Mme Taubira a évoqué au passage le débat en cours à Ottawa entourant le projet de loi antiterroriste C-51, évitant cependant toute critique.

« Le Canada construit ses propres réponses. Maintenant, je pense qu'il y a dans la société, aussi bien canadienne que française, des forces de vigilance, des structures, des institutions, même de contrôle qui s'assurent que la balance est bien faite entre la nécessité de protéger en assurant la sécurité, et la nécessité de préserver les libertés », a-t-elle convenu.

En entrevue à 24/60, en soirée, Mme Taubira a comparé plusieurs valeurs de la France à celles du Québec, comme « cet attachement à la culture, cet attachement à la solidarité, ce souci de l'autre [qui] sont des choses que nous avons en commun », a-t-elle dit à Anne-Marie Dussault, écorchant au passage la droite française. « Je trouve que c'est trop beau pour être enlaidi aujourd'hui par l'image que renvoie l'extrême droite », a-t-elle poursuivi.
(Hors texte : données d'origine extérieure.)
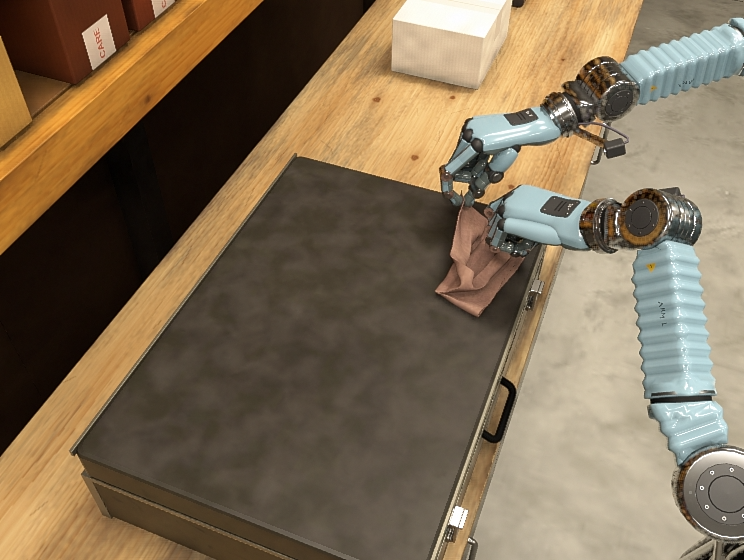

Devant la perspective que la chef du Front national Marine Le Pen soit candidate à la présidence en 2017, elle a répondu que ce serait « hideux pour la France, pour l'image de la France ».

Mais si elle se montre critique de la droite, la ministre l'est aussi envers sa propre famille politique. « C'est-à-dire que je veux être lucide, confie-t-elle. Donc je ne dissimule pas nos fautes, nos erreurs, nos défauts, parce que je crois que la gauche est bien utile et bienfaisante pour la société. Et par conséquent, il faut qu'elle aie les coudées franches pour agir selon ses valeurs, selon son patrimoine, selon sa doctrine, qui repose essentiellement sur une ambition d'égalité et de justice sociale. »

La ministre française de la Justice, au Canada pour trois jours, a notamment signé à Ottawa un accord de coopération en matière de renseignements avec le ministre de la Sécurité publique, Steven Blaney.